Quand les réseaux dits anonymes dévoilent l'identité de leurs utilisateurs

Par 26 avril 2011
Mots-clés : Smart city, Europe
Sécurité sur internet

TOR, censé permettre de naviguer anonymement, n'est pas si performant : en attaquant les réseaux peer-to-peer, il est possible de démasquer l'identité d'un utilisateur et, par réaction en chaîne, de tous les autres.

D’où proviennent les failles qui dévoilent l’identité des utilisateurs de réseaux de transmission de données censés être anonymes ? C’est la question à laquelle a souhaité répondre une équipe de chercheurs Planète de  l’INRIA de Grenoble. Les scientifiques se sont en effet penchés sur le logiciel gratuit en open source, TOR, qui exploite un réseau composé de routeurs décentralisés. Ils se sont rendu compte que ce réseau mondial pose effectivement des problèmes de sécurité car il ne protège pas entièrement l’identité et les données des utilisateurs. Grâce à un chemin à travers un réseau de pairs qui s’avère aléatoire, ce logiciel a pourtant la particularité de transmettre des données de manière anonyme. Pour comprendre comment une identification d’une adresse IP est possible malgré le passage des données à travers le réseau TOR, les chercheurs ont programmé deux attaques.
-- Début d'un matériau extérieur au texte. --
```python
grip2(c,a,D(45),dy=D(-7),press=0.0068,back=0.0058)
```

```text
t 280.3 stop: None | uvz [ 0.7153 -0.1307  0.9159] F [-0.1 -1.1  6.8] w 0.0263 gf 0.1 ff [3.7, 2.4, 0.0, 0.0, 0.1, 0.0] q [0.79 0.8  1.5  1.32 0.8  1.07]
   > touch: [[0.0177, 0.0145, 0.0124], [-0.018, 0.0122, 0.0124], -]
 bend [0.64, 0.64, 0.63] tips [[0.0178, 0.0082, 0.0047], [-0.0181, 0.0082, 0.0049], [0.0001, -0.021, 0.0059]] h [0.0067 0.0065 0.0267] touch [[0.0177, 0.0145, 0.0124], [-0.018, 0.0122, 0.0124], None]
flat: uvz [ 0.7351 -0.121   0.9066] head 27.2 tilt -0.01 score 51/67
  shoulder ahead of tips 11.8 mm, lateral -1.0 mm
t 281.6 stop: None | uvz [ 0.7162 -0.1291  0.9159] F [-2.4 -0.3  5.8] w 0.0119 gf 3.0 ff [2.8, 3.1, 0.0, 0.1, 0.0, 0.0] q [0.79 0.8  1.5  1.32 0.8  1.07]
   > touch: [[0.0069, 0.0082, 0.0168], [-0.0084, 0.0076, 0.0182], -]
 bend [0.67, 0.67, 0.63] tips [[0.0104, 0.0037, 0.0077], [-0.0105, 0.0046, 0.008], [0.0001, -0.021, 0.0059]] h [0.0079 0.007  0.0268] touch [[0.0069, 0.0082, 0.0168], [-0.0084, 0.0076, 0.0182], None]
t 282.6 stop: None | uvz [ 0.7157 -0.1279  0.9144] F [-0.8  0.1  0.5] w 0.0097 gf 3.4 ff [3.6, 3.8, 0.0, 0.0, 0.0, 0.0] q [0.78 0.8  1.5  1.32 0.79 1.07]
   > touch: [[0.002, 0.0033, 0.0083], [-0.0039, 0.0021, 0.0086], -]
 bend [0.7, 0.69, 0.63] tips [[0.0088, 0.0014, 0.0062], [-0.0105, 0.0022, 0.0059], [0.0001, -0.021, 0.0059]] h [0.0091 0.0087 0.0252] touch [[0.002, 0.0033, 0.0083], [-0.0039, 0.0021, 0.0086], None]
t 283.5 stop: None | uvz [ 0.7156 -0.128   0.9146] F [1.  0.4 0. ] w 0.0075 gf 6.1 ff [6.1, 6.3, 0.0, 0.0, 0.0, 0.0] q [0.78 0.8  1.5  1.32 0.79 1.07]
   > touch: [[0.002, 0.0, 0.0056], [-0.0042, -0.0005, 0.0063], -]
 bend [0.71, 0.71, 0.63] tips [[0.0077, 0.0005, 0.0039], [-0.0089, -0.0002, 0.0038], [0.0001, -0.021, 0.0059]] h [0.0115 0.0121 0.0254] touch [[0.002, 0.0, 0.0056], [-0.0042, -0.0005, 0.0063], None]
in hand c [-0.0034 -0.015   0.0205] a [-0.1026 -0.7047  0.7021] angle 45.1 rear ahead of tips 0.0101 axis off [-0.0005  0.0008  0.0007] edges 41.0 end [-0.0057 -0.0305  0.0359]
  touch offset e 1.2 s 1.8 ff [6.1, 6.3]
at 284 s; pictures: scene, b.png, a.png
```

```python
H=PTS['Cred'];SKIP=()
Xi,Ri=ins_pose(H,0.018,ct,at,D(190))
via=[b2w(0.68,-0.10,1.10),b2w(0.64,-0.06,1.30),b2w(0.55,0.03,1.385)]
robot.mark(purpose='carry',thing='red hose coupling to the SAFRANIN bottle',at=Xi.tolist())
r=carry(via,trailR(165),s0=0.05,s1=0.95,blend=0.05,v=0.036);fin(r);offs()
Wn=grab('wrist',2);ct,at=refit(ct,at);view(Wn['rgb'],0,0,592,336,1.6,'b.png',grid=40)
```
Remonter à l’utilisateur source

La première est une attaque dite en Hijacking. Elle consiste à implanter une adresse IP malicieuse auprès d’un nœud de transmission présent dans TOR. L’utilisateur renvoie donc une requête à cet interlocuteur qui lui transmet ses données. La seconde attaque consiste cette fois-ci à en introduire une auprès d'un réseau d’utilisateurs de BitTorrent, soit de réseaux peer-to-peer. De la même manière que la première attaque, une adresse IP malicieuse intercepte les connexions des utilisateurs. Ces attaques ont révélé que la faille du réseau TOR résidait dans le multiplexage, c'est-à-dire, dans le transfert des informations à travers un seul support de transmission. Pour autant, ce transfert dans un seul circuit permet au trafic d’être plus pertinent, soit plus rapide. "Les recommandations que l’on peut faire s’adressent surtout aux utilisateurs de BitTorrent. Ils ont intérêt à ne pas  utiliser TOR. Surtout qu’il y a d’autres moyens de rester anonyme, comme l’outil OneSwarn ou I2P par exemple",explique à L’Atelier Mohamed Ali Kaafar, membre de l’équipe de chercheurs de l’INRIA.

Prévenir les utilisateurs

Une autre solution serait de créer un circuit pour chaque application de données. "On pourrait attribuer un seul circuit de transmission, comme c'est le cas pour les messageries par exemple, mais en contrepartie, on perdrait de la pertinence et de la rapidité dans ce type de connexion", ajoute Mohamed Ali Kaafar. Il suffit que les utilisateurs se connectent en peer-to-peer et ils sont alors exclus de la protection qu'offre TOR quant à leur identité. Du coup, la moindre information relative à l'identité d'un utilisateur du réseau peer-to-peer peut ainsi être dévoilée, tout comme le chemin qu’il a parcouru : l’attaque lève le voile sur les sites que l’utilisateur source a visité, quels téléchargements il a effectué, et même de quel pays il provient. De plus, quand les hackers ont pu identifier une adresse, ils peuvent ensuite avoir une entière visibilité du réseau, alors que certains internautes se croient anonymes.